Pour la communauté francophone, les temps de vaches grasses se poursuivirent jusqu’à l’année 1583-84, où une épidémie de peste dispersa tout ce petit monde, certains restant en Angleterre (à Londres notamment), d’autres rejoignant la Flandre comme Arnoul le Clercq qui s’installa à Middelbourg, près d’Anvers, d’où il poursuivit ses activités… avec Southampton. Et ce qui est clair, à lire Andrew Spicer, c’est qu’ils sont tous partis fortune faite.

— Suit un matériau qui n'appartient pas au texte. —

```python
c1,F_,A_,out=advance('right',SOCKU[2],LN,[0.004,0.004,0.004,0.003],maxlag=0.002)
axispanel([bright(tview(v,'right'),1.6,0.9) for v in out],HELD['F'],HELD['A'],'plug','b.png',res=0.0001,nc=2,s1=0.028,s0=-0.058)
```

Riche, Michelle de Caignoncle l’était elle aussi, trente ans plus tôt. La vente de ses biens mobiliers aurait rapporté, selon Andrew Spicer, une somme conséquente (1.212 livres tournois, 4 shillings et 12 pence). Elle était riche, et elle était généreuse. Agrippa d’Aubigné, quand il relate les circonstances de sa mort dans son « Histoire universelle[5] », l’appelle « damoiselle grande aumosnière ». Comme Jean Crespin, il rapporte les hautes et courageuses pensées qu’elle a eues en montant sur son bûcher et en « montrant du doigt » ses juges postés aux fenêtres pour regarder le supplice, s’estimant plus sereine de souffrir pour son Christ que ces hommes qui resteront tourmentés par le bourreau de leur conscience. Les martyrs se doivent de dire de belles paroles, les voilà dites.
Mais elle en a dit d’autres, que je trouve plus véridiques. Des pauvres gens l’accompagnaient vers le bûcher, pleurant sa disparition et criant « vous ne nous donnerez plus l’aumône ! » Alors elle eut un geste qui ne s’invente pas : elle enleva ses pantoufles et les donna à une femme aux pieds nus : « si ferai, dit-elle, prenez mes pantoufles, je n’en ai plus besoin. »






[1] Jean Crespin, né vers 1520 à Arras et mort à Genève en 1572, était un éditeur-imprimeur-auteur acquis aux idées de la Réforme de Luther.
[2] Toute la généalogie de Michelle de Caignoncle se trouve sur le site our-royal-titled-noble-and-commoner-ancestors.com
[3] Voir sur ce blog le chapitre « Qui est ce parpaillot que le duc d’Albe rendit immortel ? » édité le 24 juillet 2017. Pierre Conrart, huguenot, fut décapité à l’épée sur la place de Valenciennes en 1569.
[4] Voir « The French-speaking Reformed community and their Church in Southampton, 1567-c. 1620 » par Andrew Spicer sur le site sohier.free.fr
[5] « Histoire universelle du Sieur d’Aubigné », 1626, Tome Premier, Livre Second, chapitre X.